コレ一般公開は今週土曜からですね。私が観たのは先行オールナイト。
先行オールナイトって結構オススメです。意外と空いてるし、オールナイトだからレイト料金。オトクです。客層もまぁ悪くないし。

すごーく、真面目!!!な映画です。
脚本から時代考証から細かい演技のニュアンスから、これ以上真面目にやれないだろって限界まで真剣に追求した映画です。ハッキリ云ってそのへんの日本映画よりも全然真剣です。そりゃもうコワイくらいおカタイ。
かと云って完璧かっつーとそうでもない。そらそうですな。完璧な文学も芸術もあり得ないし、同じ意味で完璧な映画もない。でも限りなくそれに近づけようとした情熱は大変よく分かるし、同時にエンターテインメントとしてはこれは相当よく出来た映画だと思います。

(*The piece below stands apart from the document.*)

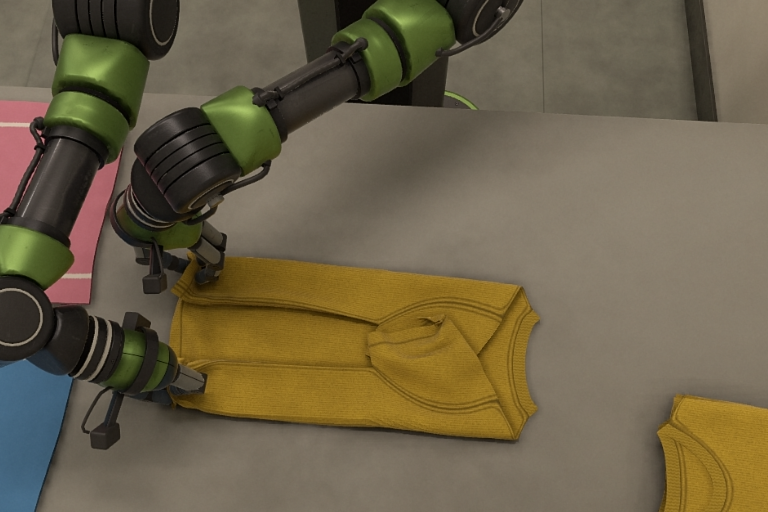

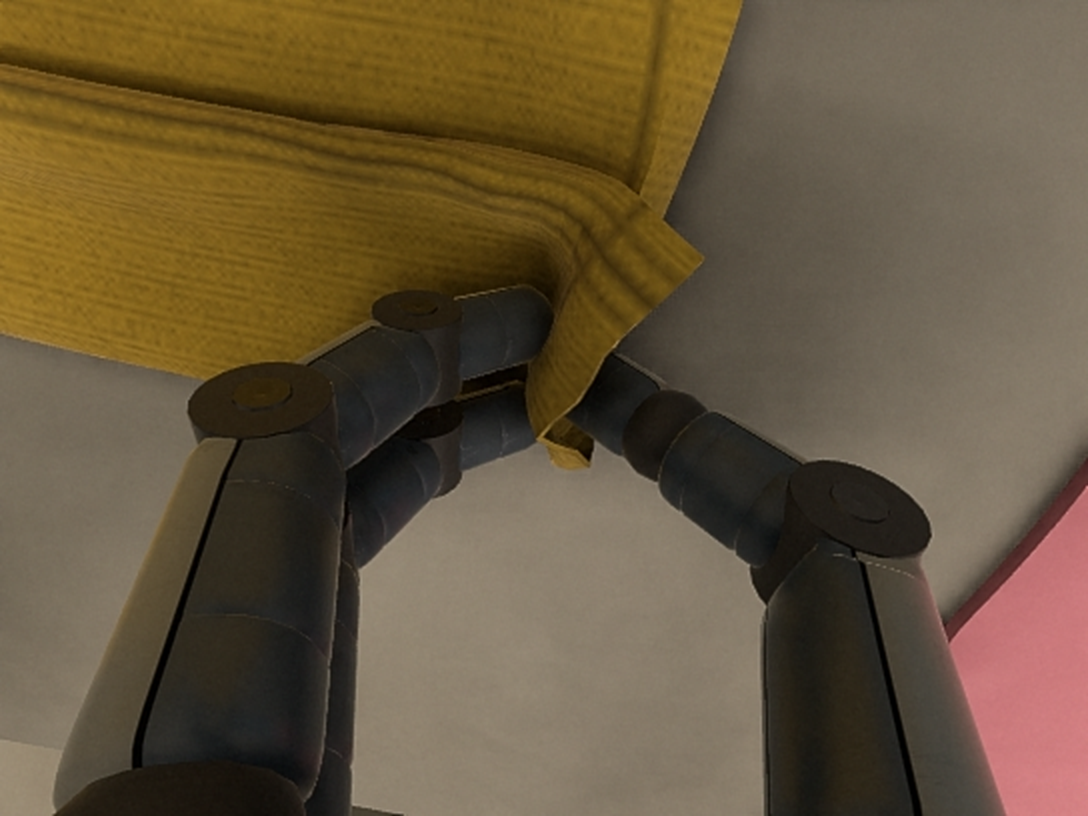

この映画を観ていていちばん強く感じたのは、「日本映画」「アメリカ映画」「ハリウッド映画」と云うような“括り”“ジャンル分け”が、この作品においては完全に無意味なんだなと云うことです。
逆に云うと、そう云う“括り=国境”を超越した真剣さと云うものが、この作品にはちゃんと発揮されて、きちっと表現されている。他の部分ではどうあれ、その点ではこれまでの映画が辿り着けなかった領域に大きく一歩を踏み出していると云うことが出来ます。
ぶっちゃけた話、表題の「LAST SAMURAI」とはオールグレンのことでも勝元のことでもなくて、この映画に挑んだ人たちのことだったんじゃないかと思うくらいの情熱作です。

単純に云ってもフツーに面白い映画です。
実を云うと史実にはそれほど忠実ではないです。実在の人物は明治天皇くらいで他は全員架空の人物、物語は西南の役を背景にしているようですが、実際の西南の役に似せてつくられた部分はほとんど見受けられない。
例えば舞台となっている地域も違うし、大体が武士の装備が古過ぎる。実際には当時の反乱士族は銃も大砲も持ってたけど、映画の武士は弓矢に刀に槍に甲冑姿と云う戦国武将並みの状態です。明治政府側の人物として登場する大村(原田眞人)をはじめ政府の体制の設定も曖昧で大雑把です。
これは状況を「新時代VS旧時代」と云う分りやすい構図にして、描かれるべきポイントを主人公の人間性の再生と云うパーソナルな部分に絞ろうとしたからだと思います。大胆ですね。要するに史実=歴史的なディテールを排除してファンタジー化した時代劇の中で、「武士道」と云う精神論を最大限に語ろうとした訳です。コロンブスの卵的発想、まさに日本人には出来ない発想とも云えます。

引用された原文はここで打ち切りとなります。